Horrified by the plight of Zohra Shah, the Amir Khan Foundation has launched a major campaign to raise funds to protect innocent children from abuse and torture.

Eight-year-old Zohra was an unpaid domestic worker, who was abused, tortured, and eventually killed by a couple in Rawalpindi, Pakistan. She was brought to hospital earlier this month with extreme injuries, including to her face, hands, torso and legs. She also had wounds on her thighs, which suggested that she might have been sexually assaulted. Zohra died from the injuries she sustained.
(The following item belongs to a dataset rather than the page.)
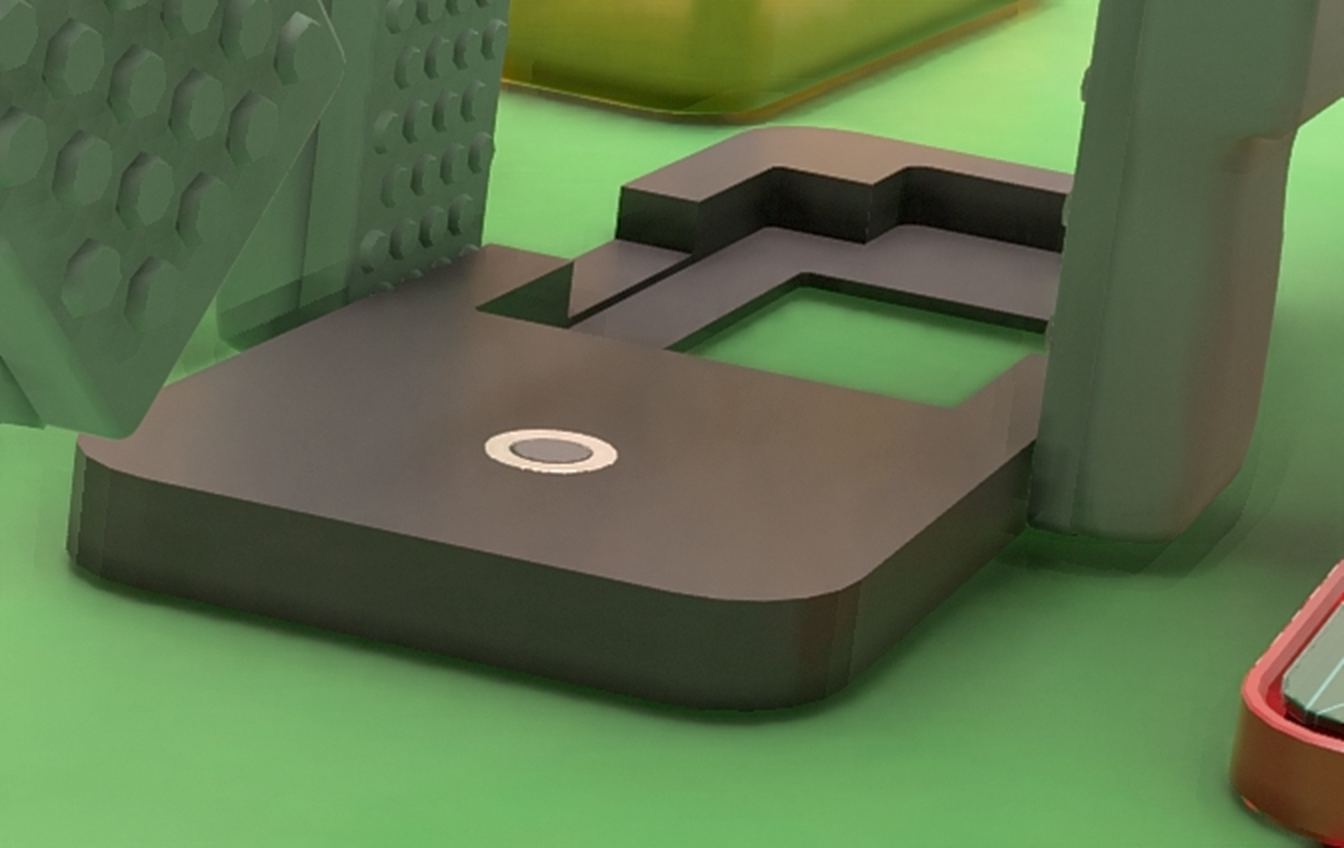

Amir Khan and his wife Faryal Makhdhoom were so distraught over Zohra’s ordeal that they have since been supporting the girl’s family directly, visiting them in Islamabad and pledging to provide her four siblings with the education that their sister was cruelly denied. 

Compelled to ensure no other child suffers the same plight as Zohra, the Amir Khan Foundation launched the ‘Zohra Shah Child Protection Fund’, which will provide a four-pronged approach to combatting child abuse and domestic exploitation.

The fund’s objectives will be to provide support to victims and their families through financial aid and trauma therapy, while bringing perpetrators to justice through public campaigns to highlight individual cases. The fund will also build a network of grassroots organisations to lobby for legislative change, and financially support projects that protect vulnerable children from abuse.

Amir said: “Zohra’s case shocked us to the core. We are now deeply committed to bringing together organisations within and outside Pakistan to find long term solutions that protect our children.”

The foundation will provide updates about the progress of the fund over the coming months.